The TU Delft campus boasts a wide range of buildings and open spaces. These are the result of continuous development from the first lectures to just 48 students in the building at Oude Delft 95 in 1843.

The first decades saw the purchase of existing buildings and extensions being added to them. From 1894 onwards, various new buildings were constructed at the south-eastern edge of the city centre and the nearby Wippolder for the Polytechnic School as it was then. Most of the buildings dating from the period up to the Second World War have been sold off, including to the DUWO student housing organisation.

The Botanical Garden and the Red Chemistry building where the Faculty of Architecture and the Built Environment is now housed are examples of pre-war premises and terrains still owned by TU Delft.

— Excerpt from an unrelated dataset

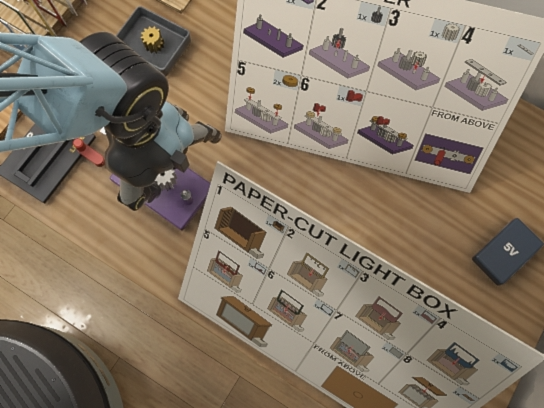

After the Second World War, the adjoining area in the Zuidpolder was developed from scratch becoming the TH wijk (TH area). Around 1960, the campus was further extended to the present TU Delft South site where the reactor building and the Faculty of Aerospace Engineering building were opened in 1963.

The central government owned all university buildings up to 1995 when it transferred ownership of all the real estate to the universities. From that time on, universities have themselves been responsible for developing campuses and for real estate.

Since then, the dynamics at TU Delft have led to the sale and demolition, modification and conversion of many buildings and sites developed for the university. TU Delft has also constructed several new buildings since 1995. Many architects have designed buildings and spaces on campus commissioned by both central government and TU Delft.